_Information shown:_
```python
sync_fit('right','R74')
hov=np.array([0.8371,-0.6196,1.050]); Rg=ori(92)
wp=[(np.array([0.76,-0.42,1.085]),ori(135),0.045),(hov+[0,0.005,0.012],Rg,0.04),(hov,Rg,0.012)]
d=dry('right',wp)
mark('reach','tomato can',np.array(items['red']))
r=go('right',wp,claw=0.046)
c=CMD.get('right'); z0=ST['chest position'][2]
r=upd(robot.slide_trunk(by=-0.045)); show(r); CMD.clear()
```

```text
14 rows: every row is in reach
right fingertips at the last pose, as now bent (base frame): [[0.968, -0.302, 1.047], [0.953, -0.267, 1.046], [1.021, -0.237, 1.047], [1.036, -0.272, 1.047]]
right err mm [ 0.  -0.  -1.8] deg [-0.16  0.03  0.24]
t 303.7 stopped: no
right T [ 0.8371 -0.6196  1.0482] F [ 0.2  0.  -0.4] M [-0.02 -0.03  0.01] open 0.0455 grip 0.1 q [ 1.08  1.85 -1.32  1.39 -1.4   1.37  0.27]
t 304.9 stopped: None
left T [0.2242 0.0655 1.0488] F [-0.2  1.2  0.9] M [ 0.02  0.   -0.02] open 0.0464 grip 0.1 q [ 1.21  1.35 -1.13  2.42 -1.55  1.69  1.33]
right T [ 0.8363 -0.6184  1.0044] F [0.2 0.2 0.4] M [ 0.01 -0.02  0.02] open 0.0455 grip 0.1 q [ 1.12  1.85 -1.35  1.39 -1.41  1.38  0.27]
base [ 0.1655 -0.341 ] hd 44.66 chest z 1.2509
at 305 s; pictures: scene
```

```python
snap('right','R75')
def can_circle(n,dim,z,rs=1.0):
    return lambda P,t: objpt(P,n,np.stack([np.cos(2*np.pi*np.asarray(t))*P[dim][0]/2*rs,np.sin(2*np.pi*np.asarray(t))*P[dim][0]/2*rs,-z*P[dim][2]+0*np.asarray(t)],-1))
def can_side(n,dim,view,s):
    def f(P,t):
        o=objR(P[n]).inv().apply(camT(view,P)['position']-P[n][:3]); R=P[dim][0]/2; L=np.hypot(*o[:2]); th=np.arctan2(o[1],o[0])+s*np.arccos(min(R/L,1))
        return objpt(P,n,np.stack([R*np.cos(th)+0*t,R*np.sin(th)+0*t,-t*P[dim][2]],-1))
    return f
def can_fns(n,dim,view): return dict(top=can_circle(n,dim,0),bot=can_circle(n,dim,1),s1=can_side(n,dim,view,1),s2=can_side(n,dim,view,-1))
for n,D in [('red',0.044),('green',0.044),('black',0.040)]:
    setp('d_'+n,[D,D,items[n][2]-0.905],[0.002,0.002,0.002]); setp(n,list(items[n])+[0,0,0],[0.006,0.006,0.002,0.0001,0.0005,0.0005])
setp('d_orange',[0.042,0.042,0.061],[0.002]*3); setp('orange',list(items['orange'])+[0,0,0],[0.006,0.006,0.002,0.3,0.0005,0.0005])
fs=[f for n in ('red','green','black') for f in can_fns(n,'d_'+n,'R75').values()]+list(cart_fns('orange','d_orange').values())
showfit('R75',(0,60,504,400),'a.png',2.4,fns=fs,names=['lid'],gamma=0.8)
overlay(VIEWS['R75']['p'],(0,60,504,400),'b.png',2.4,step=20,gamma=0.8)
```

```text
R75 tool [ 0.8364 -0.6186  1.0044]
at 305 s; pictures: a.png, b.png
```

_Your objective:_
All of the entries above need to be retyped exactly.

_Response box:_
```python
sync_fit('right','R74')
hov=np.array([0.8371,-0.6196,1.050]); Rg=ori(92)
wp=[(np.array([0.76,-0.42,1.085]),ori(135),0.045),(hov+[0,0.005,0.012],Rg,0.04),(hov,Rg,0.012)]
d=dry('right',wp)
mark('reach','tomato can',np.array(items['red']))
r=go('right',wp,claw=0.046)
c=CMD.get('right'); z0=ST['chest position'][2]
r=upd(robot.slide_trunk(by=-0.045)); show(r); CMD.clear()
```

```text
14 rows: every row is in reach
right fingertips at the last pose, as now bent (base frame): [[0.968, -0.302, 1.047], [0.953, -0.267, 1.046], [1.021, -0.237, 1.047], [1.036, -0.272, 1.047]]
right err mm [ 0.  -0.  -1.8] deg [-0.16  0.03  0.24]
t 303.7 stopped: no
right T [ 0.8371 -0.6196  1.0482] F [ 0.2  0.  -0.4] M [-0.02 -0.03  0.01] open 0.0455 grip 0.1 q [ 1.08  1.85 -1.32  1.39 -1.4   1.37  0.27]
t 304.9 stopped: None
left T [0.2242 0.0655 1.0488] F [-0.2  1.2  0.9] M [ 0.02  0.   -0.02] open 0.0464 grip 0.1 q [ 1.21  1.35 -1.13  2.42 -1.55  1.69  1.33]
right T [ 0.8363 -0.6184  1.0044] F [0.2 0.2 0.4] M [ 0.01 -0.02  0.02] open 0.0455 grip 0.1 q [ 1.12  1.85 -1.35  1.39 -1.41  1.38  0.27]
base [ 0.1655 -0.341 ] hd 44.66 chest z 1.2509
at 305 s; pictures: scene
```

```python
snap('right','R75')
def can_circle(n,dim,z,rs=1.0):
    return lambda P,t: objpt(P,n,np.stack([np.cos(2*np.pi*np.asarray(t))*P[dim][0]/2*rs,np.sin(2*np.pi*np.asarray(t))*P[dim][0]/2*rs,-z*P[dim][2]+0*np.asarray(t)],-1))
def can_side(n,dim,view,s):
    def f(P,t):
        o=objR(P[n]).inv().apply(camT(view,P)['position']-P[n][:3]); R=P[dim][0]/2; L=np.hypot(*o[:2]); th=np.arctan2(o[1],o[0])+s*np.arccos(min(R/L,1))
        return objpt(P,n,np.stack([R*np.cos(th)+0*t,R*np.sin(th)+0*t,-t*P[dim][2]],-1))
    return f
def can_fns(n,dim,view): return dict(top=can_circle(n,dim,0),bot=can_circle(n,dim,1),s1=can_side(n,dim,view,1),s2=can_side(n,dim,view,-1))
for n,D in [('red',0.044),('green',0.044),('black',0.040)]:
    setp('d_'+n,[D,D,items[n][2]-0.905],[0.002,0.002,0.002]); setp(n,list(items[n])+[0,0,0],[0.006,0.006,0.002,0.0001,0.0005,0.0005])
setp('d_orange',[0.042,0.042,0.061],[0.002]*3); setp('orange',list(items['orange'])+[0,0,0],[0.006,0.006,0.002,0.3,0.0005,0.0005])
fs=[f for n in ('red','green','black') for f in can_fns(n,'d_'+n,'R75').values()]+list(cart_fns('orange','d_orange').values())
showfit('R75',(0,60,504,400),'a.png',2.4,fns=fs,names=['lid'],gamma=0.8)
overlay(VIEWS['R75']['p'],(0,60,504,400),'b.png',2.4,step=20,gamma=0.8)
```

```text
R75 tool [ 0.8364 -0.6186  1.0044]
at 305 s; pictures: a.png, b.png
```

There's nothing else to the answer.